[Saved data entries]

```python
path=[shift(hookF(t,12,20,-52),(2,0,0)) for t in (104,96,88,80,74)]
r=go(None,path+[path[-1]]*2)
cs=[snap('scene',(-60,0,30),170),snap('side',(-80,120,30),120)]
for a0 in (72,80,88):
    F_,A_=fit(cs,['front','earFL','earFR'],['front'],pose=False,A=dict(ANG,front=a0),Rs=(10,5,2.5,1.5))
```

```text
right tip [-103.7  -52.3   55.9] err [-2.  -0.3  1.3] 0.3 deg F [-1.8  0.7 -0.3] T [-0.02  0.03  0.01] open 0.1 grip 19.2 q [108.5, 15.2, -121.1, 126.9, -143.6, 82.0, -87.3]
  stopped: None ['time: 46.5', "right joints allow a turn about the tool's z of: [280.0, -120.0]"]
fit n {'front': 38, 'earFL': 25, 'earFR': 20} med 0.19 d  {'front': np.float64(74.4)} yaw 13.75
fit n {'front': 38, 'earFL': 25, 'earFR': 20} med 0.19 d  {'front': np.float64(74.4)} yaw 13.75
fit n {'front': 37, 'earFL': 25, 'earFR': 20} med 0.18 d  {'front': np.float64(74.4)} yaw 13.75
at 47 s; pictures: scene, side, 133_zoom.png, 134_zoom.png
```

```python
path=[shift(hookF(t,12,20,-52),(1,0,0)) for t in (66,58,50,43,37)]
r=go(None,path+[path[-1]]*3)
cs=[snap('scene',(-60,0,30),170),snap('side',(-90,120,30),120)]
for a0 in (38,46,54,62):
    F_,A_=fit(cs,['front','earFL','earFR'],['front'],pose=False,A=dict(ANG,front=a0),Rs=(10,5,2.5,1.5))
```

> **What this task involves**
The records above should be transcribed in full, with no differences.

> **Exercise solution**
```python
path=[shift(hookF(t,12,20,-52),(2,0,0)) for t in (104,96,88,80,74)]
r=go(None,path+[path[-1]]*2)
cs=[snap('scene',(-60,0,30),170),snap('side',(-80,120,30),120)]
for a0 in (72,80,88):
    F_,A_=fit(cs,['front','earFL','earFR'],['front'],pose=False,A=dict(ANG,front=a0),Rs=(10,5,2.5,1.5))
```

```text
right tip [-103.7  -52.3   55.9] err [-2.  -0.3  1.3] 0.3 deg F [-1.8  0.7 -0.3] T [-0.02  0.03  0.01] open 0.1 grip 19.2 q [108.5, 15.2, -121.1, 126.9, -143.6, 82.0, -87.3]
  stopped: None ['time: 46.5', "right joints allow a turn about the tool's z of: [280.0, -120.0]"]
fit n {'front': 38, 'earFL': 25, 'earFR': 20} med 0.19 d  {'front': np.float64(74.4)} yaw 13.75
fit n {'front': 38, 'earFL': 25, 'earFR': 20} med 0.19 d  {'front': np.float64(74.4)} yaw 13.75
fit n {'front': 37, 'earFL': 25, 'earFR': 20} med 0.18 d  {'front': np.float64(74.4)} yaw 13.75
at 47 s; pictures: scene, side, 133_zoom.png, 134_zoom.png
```

```python
path=[shift(hookF(t,12,20,-52),(1,0,0)) for t in (66,58,50,43,37)]
r=go(None,path+[path[-1]]*3)
cs=[snap('scene',(-60,0,30),170),snap('side',(-90,120,30),120)]
for a0 in (38,46,54,62):
    F_,A_=fit(cs,['front','earFL','earFR'],['front'],pose=False,A=dict(ANG,front=a0),Rs=(10,5,2.5,1.5))
```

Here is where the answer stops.